Игорь и Алексей молчали. Да и дело уже было сделано, надо было опять хватать Петроченкова на плечи и тащить, как подраненного зверя, в кубрик. Приказ есть приказ. Но по мере того как Осипович завершал бесцеремонное орудование бритвенным станком по лицу Петроченкова, Игорь видел, как на круглые кроличьи, еще испуганные и немигающие, но все больше тускнеющие глаза неудачника накатываются большие прозрачные слезы. Парень не утирал их, как будто руки его были парализованы, или ему, может быть, самому хотелось ощущать свои слезы, чтобы лучше запомнить день и час своего губительного унижения. Игорю в какой-то момент стало невыносимо жаль этого наивного, не готового к предельному напряжению парня, который, он теперь уже точно знал, навсегда потерян и для училища, и для ВДВ. И для армии вообще, потому что армия везде одинакова.
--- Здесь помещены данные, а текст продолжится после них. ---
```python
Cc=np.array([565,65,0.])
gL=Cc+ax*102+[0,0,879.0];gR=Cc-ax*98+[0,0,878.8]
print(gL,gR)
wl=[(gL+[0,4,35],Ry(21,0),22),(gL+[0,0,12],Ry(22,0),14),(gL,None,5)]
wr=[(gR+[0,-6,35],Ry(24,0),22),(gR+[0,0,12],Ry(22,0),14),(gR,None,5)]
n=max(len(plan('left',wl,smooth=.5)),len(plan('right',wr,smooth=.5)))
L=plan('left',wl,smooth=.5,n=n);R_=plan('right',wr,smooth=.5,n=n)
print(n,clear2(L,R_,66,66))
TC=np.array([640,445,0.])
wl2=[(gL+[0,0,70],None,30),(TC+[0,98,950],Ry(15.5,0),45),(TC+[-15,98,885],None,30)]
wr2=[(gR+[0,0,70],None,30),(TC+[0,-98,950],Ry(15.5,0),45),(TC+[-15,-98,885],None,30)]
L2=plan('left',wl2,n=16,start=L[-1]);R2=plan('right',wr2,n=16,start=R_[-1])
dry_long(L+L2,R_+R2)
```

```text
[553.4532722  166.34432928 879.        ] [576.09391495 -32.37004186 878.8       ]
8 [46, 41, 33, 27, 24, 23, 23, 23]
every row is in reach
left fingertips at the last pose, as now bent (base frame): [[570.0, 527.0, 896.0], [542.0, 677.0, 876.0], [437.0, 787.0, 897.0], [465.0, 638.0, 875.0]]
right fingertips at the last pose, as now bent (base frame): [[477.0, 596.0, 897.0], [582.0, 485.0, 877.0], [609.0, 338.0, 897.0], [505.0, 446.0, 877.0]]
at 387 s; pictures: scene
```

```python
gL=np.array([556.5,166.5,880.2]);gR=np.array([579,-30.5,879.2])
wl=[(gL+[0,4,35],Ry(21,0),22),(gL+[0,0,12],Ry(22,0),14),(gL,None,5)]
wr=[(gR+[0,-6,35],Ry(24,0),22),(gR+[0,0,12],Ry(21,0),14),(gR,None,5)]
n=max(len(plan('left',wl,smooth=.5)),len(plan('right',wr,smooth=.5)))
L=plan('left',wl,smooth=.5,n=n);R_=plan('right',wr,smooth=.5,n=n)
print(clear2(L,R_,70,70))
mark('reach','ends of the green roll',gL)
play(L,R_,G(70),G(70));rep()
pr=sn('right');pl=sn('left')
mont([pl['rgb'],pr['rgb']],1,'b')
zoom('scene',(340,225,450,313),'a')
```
И еще Игорь знал, что вместе со своим пресловутым каратэ и множеством иных навыков, приобретенных благодаря натаскиванию за деньги родителей, он сам еще слишком мало совершил волевых актов и слишком долго находился в зоне комфорта. И теперь, как оторвавшийся от дерева лист, он уже начал свое замедленное падение, которое неминуемо закончится ударом о твердую землю. Конечно, этот Петроченков, вполне вероятно, может стать когда-нибудь и где-нибудь авторитетным врачом или видным инженером, но позорный момент своего морального уничтожения все равно запомнит на всю жизнь. Действительно, мысленно подчеркнул Игорь, когда-нибудь и где-нибудь, но не здесь и не сейчас. Просто он, этот самовлюбленный мальчик, который дефилировал ряженым франтом в своем городе, которого, вероятно, затискивала в объятиях мать, за которым умиленно вздыхали девочки, слишком перебрал в своих тайных мыслях желания выглядеть великолепно, царственно, круто. Слишком сильно замахнулся и в ключевой для броска момент фатально потянул руку. «Не по Сеньке, видать шапка», – вспомнил он своего простоватого и вместе с тем мудрого деда Фомича из такого же глухого, как и он сам, украинского села Межирич.